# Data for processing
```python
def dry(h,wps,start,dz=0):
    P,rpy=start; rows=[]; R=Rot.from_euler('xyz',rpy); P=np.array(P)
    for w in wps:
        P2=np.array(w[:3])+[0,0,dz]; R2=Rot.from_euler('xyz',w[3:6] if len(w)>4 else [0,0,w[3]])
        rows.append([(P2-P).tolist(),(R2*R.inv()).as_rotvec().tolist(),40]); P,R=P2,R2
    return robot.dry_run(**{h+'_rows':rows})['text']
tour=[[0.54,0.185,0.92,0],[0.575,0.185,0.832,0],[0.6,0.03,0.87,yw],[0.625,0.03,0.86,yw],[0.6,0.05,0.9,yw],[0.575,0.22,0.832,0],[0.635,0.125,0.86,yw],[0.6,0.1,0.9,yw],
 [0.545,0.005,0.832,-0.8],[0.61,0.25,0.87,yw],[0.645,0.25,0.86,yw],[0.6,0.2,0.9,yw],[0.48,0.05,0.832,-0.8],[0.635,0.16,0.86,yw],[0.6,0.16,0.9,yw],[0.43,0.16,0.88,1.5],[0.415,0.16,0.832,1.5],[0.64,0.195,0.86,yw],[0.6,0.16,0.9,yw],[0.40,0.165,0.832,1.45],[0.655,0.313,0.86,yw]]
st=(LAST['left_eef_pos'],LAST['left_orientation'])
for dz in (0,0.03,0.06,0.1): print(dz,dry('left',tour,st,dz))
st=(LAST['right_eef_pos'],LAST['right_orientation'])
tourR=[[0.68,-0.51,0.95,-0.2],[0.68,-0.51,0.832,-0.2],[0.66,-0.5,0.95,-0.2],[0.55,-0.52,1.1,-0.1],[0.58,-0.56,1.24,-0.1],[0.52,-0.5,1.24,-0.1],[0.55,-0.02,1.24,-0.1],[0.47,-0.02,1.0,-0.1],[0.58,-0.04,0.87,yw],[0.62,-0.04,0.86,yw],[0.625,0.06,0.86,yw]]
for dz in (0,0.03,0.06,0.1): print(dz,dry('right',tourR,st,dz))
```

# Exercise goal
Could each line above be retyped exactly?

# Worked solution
```python
def dry(h,wps,start,dz=0):
    P,rpy=start; rows=[]; R=Rot.from_euler('xyz',rpy); P=np.array(P)
    for w in wps:
        P2=np.array(w[:3])+[0,0,dz]; R2=Rot.from_euler('xyz',w[3:6] if len(w)>4 else [0,0,w[3]])
        rows.append([(P2-P).tolist(),(R2*R.inv()).as_rotvec().tolist(),40]); P,R=P2,R2
    return robot.dry_run(**{h+'_rows':rows})['text']
tour=[[0.54,0.185,0.92,0],[0.575,0.185,0.832,0],[0.6,0.03,0.87,yw],[0.625,0.03,0.86,yw],[0.6,0.05,0.9,yw],[0.575,0.22,0.832,0],[0.635,0.125,0.86,yw],[0.6,0.1,0.9,yw],
 [0.545,0.005,0.832,-0.8],[0.61,0.25,0.87,yw],[0.645,0.25,0.86,yw],[0.6,0.2,0.9,yw],[0.48,0.05,0.832,-0.8],[0.635,0.16,0.86,yw],[0.6,0.16,0.9,yw],[0.43,0.16,0.88,1.5],[0.415,0.16,0.832,1.5],[0.64,0.195,0.86,yw],[0.6,0.16,0.9,yw],[0.40,0.165,0.832,1.45],[0.655,0.313,0.86,yw]]
st=(LAST['left_eef_pos'],LAST['left_orientation'])
for dz in (0,0.03,0.06,0.1): print(dz,dry('left',tour,st,dz))
st=(LAST['right_eef_pos'],LAST['right_orientation'])
tourR=[[0.68,-0.51,0.95,-0.2],[0.68,-0.51,0.832,-0.2],[0.66,-0.5,0.95,-0.2],[0.55,-0.52,1.1,-0.1],[0.58,-0.56,1.24,-0.1],[0.52,-0.5,1.24,-0.1],[0.55,-0.02,1.24,-0.1],[0.47,-0.02,1.0,-0.1],[0.58,-0.04,0.87,yw],[0.62,-0.04,0.86,yw],[0.625,0.06,0.86,yw]]
for dz in (0,0.03,0.06,0.1): print(dz,dry('right',tourR,st,dz))
```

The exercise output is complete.